Dépossession du monde, lequel ne montre plus que sa carcasse décharnée, ses vertèbres saillantes, ses os aigus et ses croisement ossuaires. Comme une prémonition de la Mort. Car, en effet, comment continuer à vivre alors que les pièces ne proposent plus que leurs cimaises de plâtre, les carrousels leurs chevaux de bois sans cavaliers ? Comment poursuivre son chemin alors même que tout est abandonné jusqu'à sa propre identité ? Car, et c'est le troisième volet du triptyque, l'Innomé est ce qui vient parachever l'œuvre de destruction. Le Blanc traçait déjà les premiers contours d'une disparition, que le Vide renforçait, que l'Innomé réduit à Néant. Ce qui veut dire à l'inexister, c'est-à-dire au retrait de Soi du monde.
"Pourtant, le nom de famille de ma mère qui figurait sur mon acte de naissance était Cardères. Et O'Dauyé le nom qu'elle avait pris, son nom d'artiste en quelque sorte. Ça c'était du temps où je m'appelais la Petite Bijou…"
"(…) je voulais rassembler quelques pauvres souvenirs, retrouver des traces de mon enfance, comme le voyageur qui gardera jusqu'à la fin dans sa poche une vieille carte d'identité périmée."
"Il n'existait pas de pays natal, mais une banlieue où personne ne m'attendait."
"Je ne me souviens plus comment s'appelait le chien. Ma mère ne lui avait pas donné de nom."
"Je suis née de père inconnu."
"Heureusement que je portais mon étiquette, sinon je me serais perdue parmi tous ces gens. J'aurais oublié mon nom."

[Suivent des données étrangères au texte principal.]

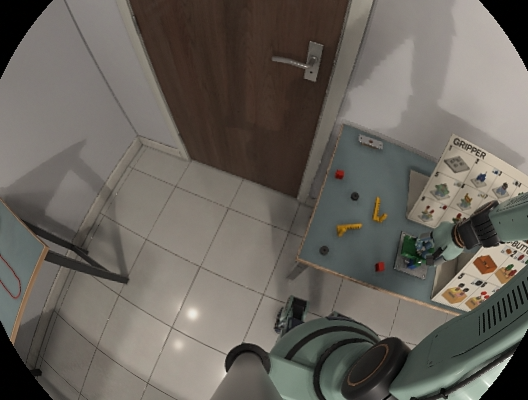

"Alors les visages de Sonia O'Dauyé et de la Petite Bijou seraient rongés par une sorte de moisissure et on ne pourrait plus entendre leurs voix."
Alors, comment mieux dire le Néant, son inscription "en lettres noires", "dans la demi-pénombre" de la vie ? Comment mieux dire la "lumière froide et blanche", la clarté spectrale, livide qui cerne de toutes parts la frêle existence de cette Petite Bijou dont, à la fin, l'on se demande si elle a bien existé, si elle n'est pas une simple hallucination, à la manière de "silhouettes d'hommes et de femmes immobiles", "embaumés", identiques à des momies entourées de leurs étranges bandelettes ? Blanches, les bandelettes, comme les "notes claires et désolées" de cette musique qui "doit venir du Néant", car d'où viendrait cette rumeur qui semble vouloir tout effacer, jusqu'à cette "femme au manteau jaune" qui paraît ne faire phénomène qu'à l'aune d'un mauvais rêve, sans doute d'un cauchemar.
Comment mieux installer une langue qui tourne à l'obsession d'elle-même, qui devient la pâte existentielle travaillée de l'intérieur, tout comme les personnages de la fiction qui ne tiennent debout qu'à être pénétrés du souffle des mots ? Car la Petite Bijou, Moreau-Badmaev - ce jongleur de langage; le couple Valadier - ces lexiques flous -, Thérèse - ce prénom si éthéré qu'il paraîtrait une simple parenthèse -, Sonia O'Dauyé - artiste-saltimbanque pareille à des points de suspension -, tous ces étranges personnages mettent en texte ce qu'ils sont eux-mêmes, à savoir des sémantiques vides à la recherche d'un prédicat qui les installe dans le monde. Nul doute cependant qu'ils y figurent au titre de la littérature. Modiano, en tout cas, nous délivre toujours ces bijoux rares et ciselés qui inscrivent dans la mémoire des lecteurs ces instant amnésiques émouvants à force de sobriété et d'exactitude. Comme une dentelle qui voudrait dire le pathétique des trous qui en entretiennent la tension.